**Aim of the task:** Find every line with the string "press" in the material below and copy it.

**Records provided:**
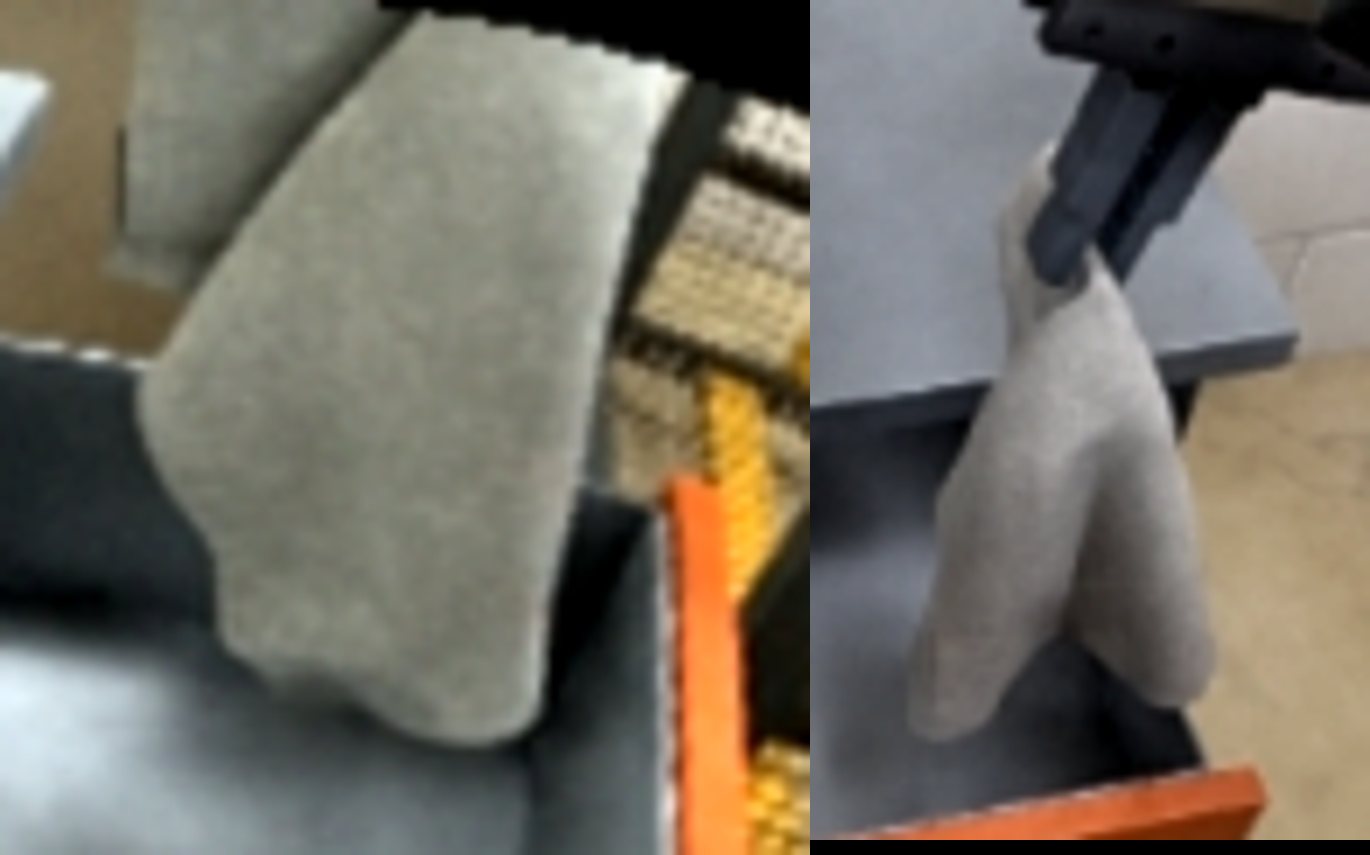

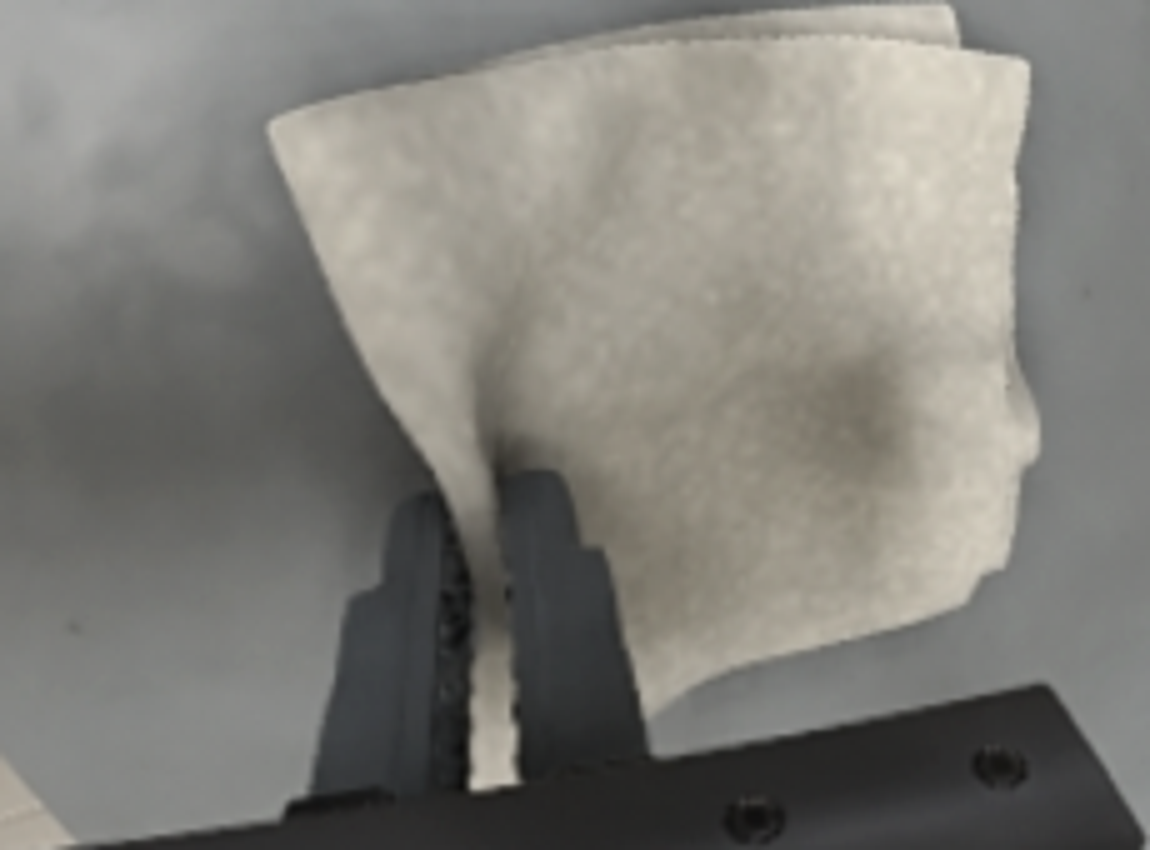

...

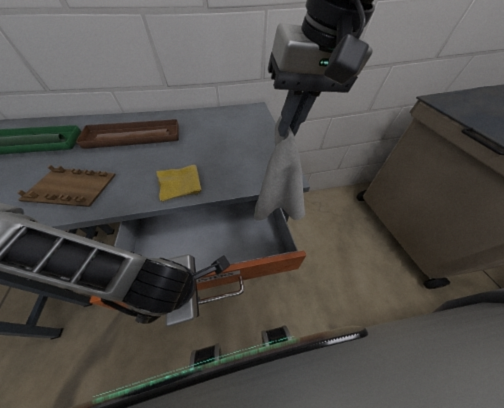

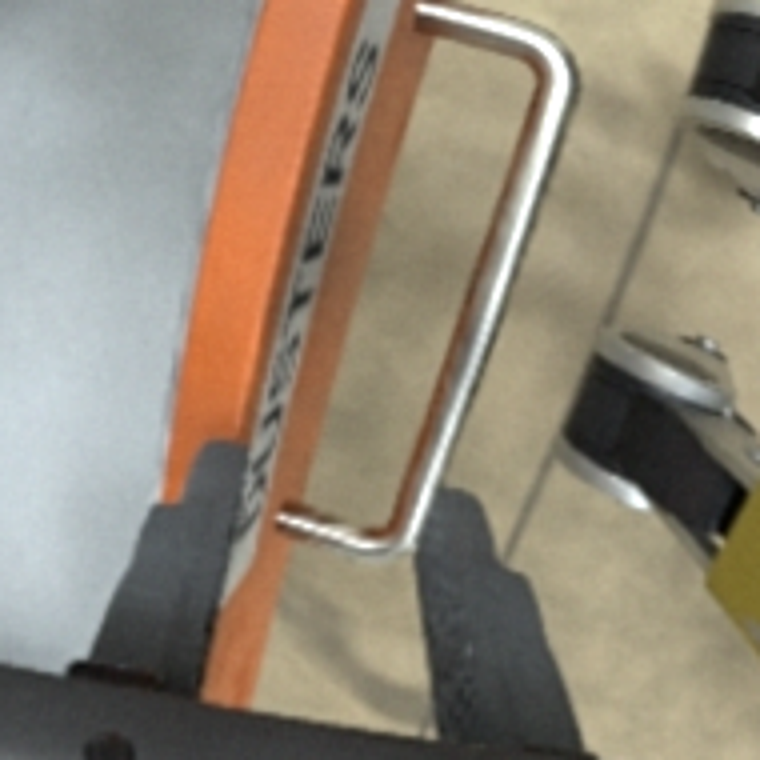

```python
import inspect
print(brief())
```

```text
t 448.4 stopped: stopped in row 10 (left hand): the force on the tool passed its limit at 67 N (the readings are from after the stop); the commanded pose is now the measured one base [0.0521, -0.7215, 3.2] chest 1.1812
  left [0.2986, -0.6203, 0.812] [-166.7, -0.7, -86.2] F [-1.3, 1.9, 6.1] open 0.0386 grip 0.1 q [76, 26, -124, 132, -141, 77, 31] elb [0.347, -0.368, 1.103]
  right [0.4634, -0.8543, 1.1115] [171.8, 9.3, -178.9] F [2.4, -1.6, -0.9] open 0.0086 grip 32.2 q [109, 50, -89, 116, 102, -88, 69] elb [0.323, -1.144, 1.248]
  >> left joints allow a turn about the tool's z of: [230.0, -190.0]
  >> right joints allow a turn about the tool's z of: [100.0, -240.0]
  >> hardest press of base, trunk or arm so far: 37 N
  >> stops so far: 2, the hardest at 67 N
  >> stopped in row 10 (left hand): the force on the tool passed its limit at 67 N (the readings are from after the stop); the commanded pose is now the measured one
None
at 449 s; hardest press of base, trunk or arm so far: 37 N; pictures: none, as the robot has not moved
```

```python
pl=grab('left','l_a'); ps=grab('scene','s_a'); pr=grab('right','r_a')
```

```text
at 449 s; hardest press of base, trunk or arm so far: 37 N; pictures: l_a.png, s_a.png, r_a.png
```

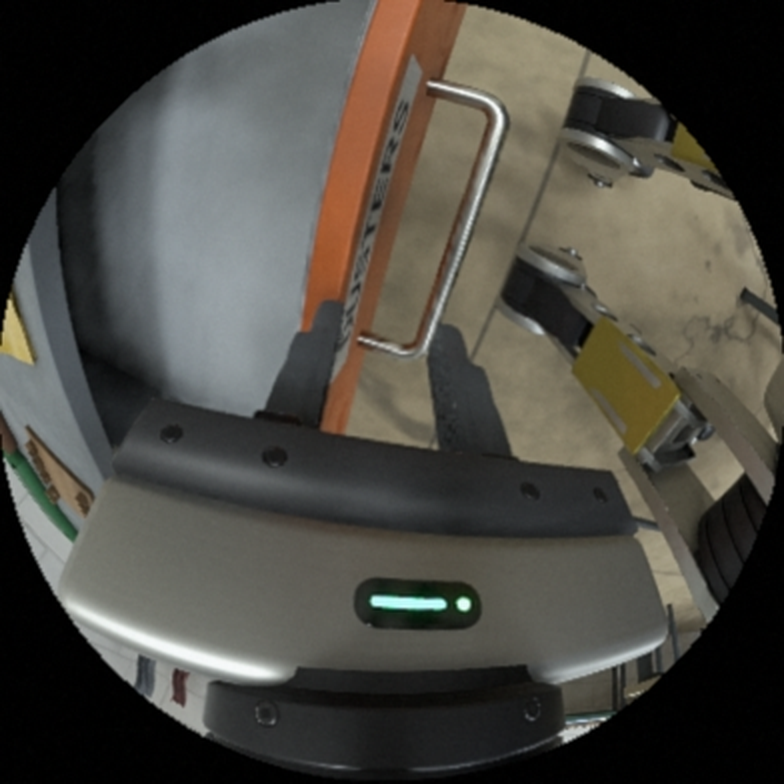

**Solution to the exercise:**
  >> hardest press of base, trunk or arm so far: 37 N
at 449 s; hardest press of base, trunk or arm so far: 37 N; pictures: none, as the robot has not moved
at 449 s; hardest press of base, trunk or arm so far: 37 N; pictures: l_a.png, s_a.png, r_a.png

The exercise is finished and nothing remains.